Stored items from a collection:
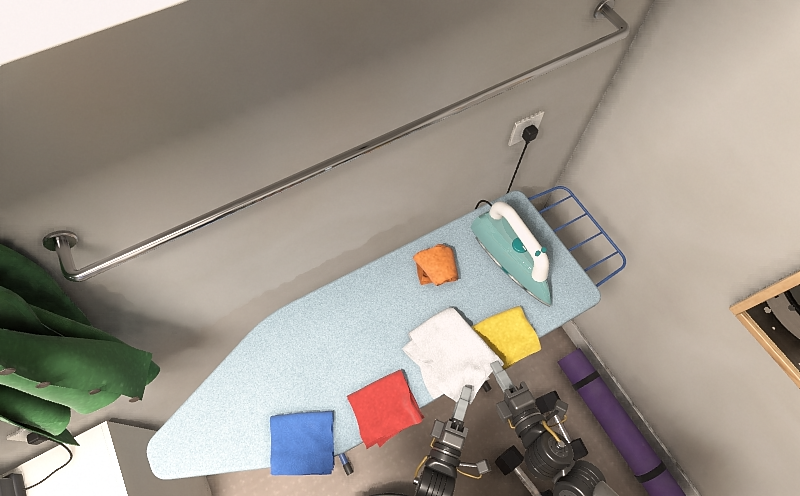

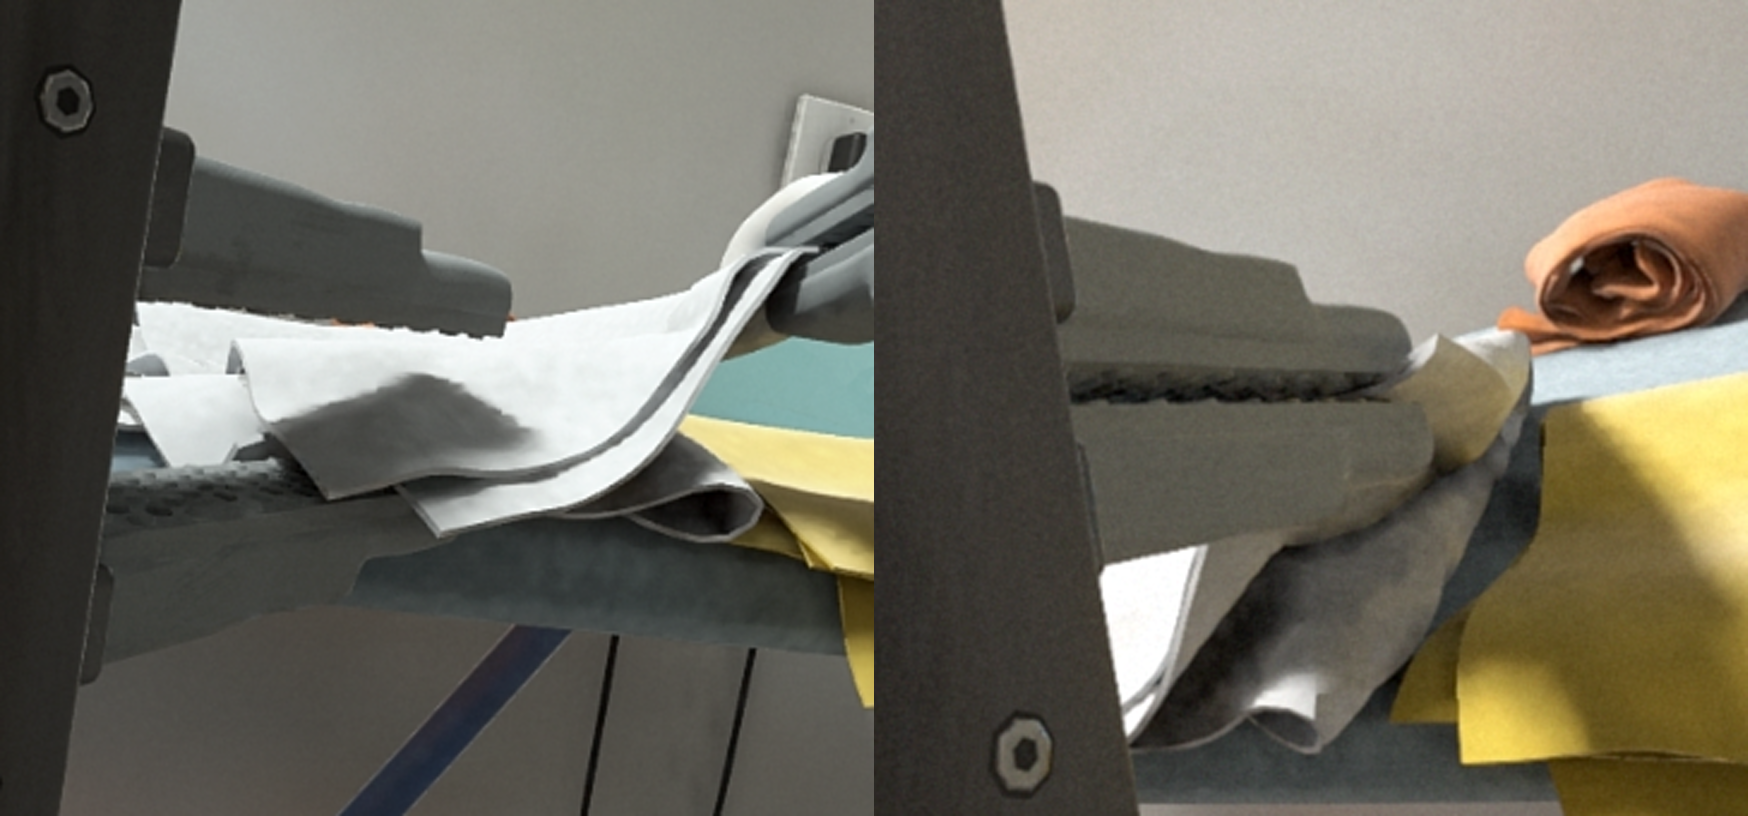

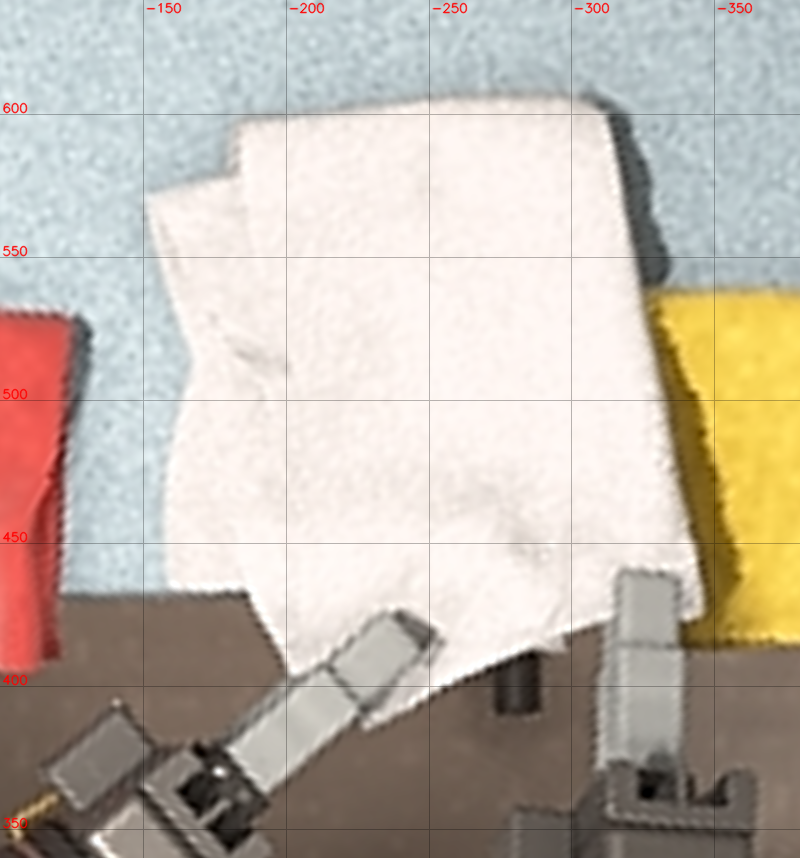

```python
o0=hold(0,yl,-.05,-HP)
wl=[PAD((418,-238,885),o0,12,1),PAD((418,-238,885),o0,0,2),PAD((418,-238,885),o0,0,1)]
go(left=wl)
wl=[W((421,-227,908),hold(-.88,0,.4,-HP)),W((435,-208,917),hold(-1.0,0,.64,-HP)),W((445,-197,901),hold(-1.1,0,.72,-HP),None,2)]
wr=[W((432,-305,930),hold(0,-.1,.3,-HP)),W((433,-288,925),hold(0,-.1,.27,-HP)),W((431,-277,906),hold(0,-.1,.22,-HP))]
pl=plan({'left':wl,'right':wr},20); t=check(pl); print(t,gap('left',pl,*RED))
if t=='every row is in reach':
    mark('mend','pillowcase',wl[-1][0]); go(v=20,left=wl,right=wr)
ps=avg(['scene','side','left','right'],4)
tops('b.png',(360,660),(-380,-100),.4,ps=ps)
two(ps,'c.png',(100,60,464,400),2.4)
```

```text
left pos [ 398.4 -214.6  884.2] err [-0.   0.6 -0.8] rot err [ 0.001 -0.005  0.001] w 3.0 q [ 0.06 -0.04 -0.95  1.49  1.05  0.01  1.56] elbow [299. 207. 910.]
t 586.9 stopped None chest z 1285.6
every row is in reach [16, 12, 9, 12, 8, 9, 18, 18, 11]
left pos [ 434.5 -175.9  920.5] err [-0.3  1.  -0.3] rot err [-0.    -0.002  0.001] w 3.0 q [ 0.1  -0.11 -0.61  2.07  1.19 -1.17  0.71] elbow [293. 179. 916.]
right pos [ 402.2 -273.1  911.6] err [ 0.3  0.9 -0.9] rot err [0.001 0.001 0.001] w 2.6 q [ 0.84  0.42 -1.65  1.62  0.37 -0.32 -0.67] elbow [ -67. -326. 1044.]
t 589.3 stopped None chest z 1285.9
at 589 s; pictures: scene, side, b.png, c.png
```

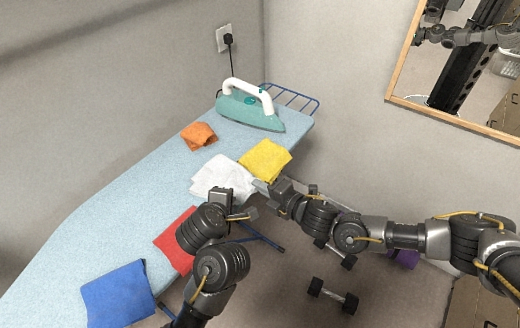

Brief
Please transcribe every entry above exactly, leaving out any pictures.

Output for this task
```python
o0=hold(0,yl,-.05,-HP)
wl=[PAD((418,-238,885),o0,12,1),PAD((418,-238,885),o0,0,2),PAD((418,-238,885),o0,0,1)]
go(left=wl)
wl=[W((421,-227,908),hold(-.88,0,.4,-HP)),W((435,-208,917),hold(-1.0,0,.64,-HP)),W((445,-197,901),hold(-1.1,0,.72,-HP),None,2)]
wr=[W((432,-305,930),hold(0,-.1,.3,-HP)),W((433,-288,925),hold(0,-.1,.27,-HP)),W((431,-277,906),hold(0,-.1,.22,-HP))]
pl=plan({'left':wl,'right':wr},20); t=check(pl); print(t,gap('left',pl,*RED))
if t=='every row is in reach':
    mark('mend','pillowcase',wl[-1][0]); go(v=20,left=wl,right=wr)
ps=avg(['scene','side','left','right'],4)
tops('b.png',(360,660),(-380,-100),.4,ps=ps)
two(ps,'c.png',(100,60,464,400),2.4)
```

```text
left pos [ 398.4 -214.6  884.2] err [-0.   0.6 -0.8] rot err [ 0.001 -0.005  0.001] w 3.0 q [ 0.06 -0.04 -0.95  1.49  1.05  0.01  1.56] elbow [299. 207. 910.]
t 586.9 stopped None chest z 1285.6
every row is in reach [16, 12, 9, 12, 8, 9, 18, 18, 11]
left pos [ 434.5 -175.9  920.5] err [-0.3  1.  -0.3] rot err [-0.    -0.002  0.001] w 3.0 q [ 0.1  -0.11 -0.61  2.07  1.19 -1.17  0.71] elbow [293. 179. 916.]
right pos [ 402.2 -273.1  911.6] err [ 0.3  0.9 -0.9] rot err [0.001 0.001 0.001] w 2.6 q [ 0.84  0.42 -1.65  1.62  0.37 -0.32 -0.67] elbow [ -67. -326. 1044.]
t 589.3 stopped None chest z 1285.9
at 589 s; pictures: scene, side, b.png, c.png
```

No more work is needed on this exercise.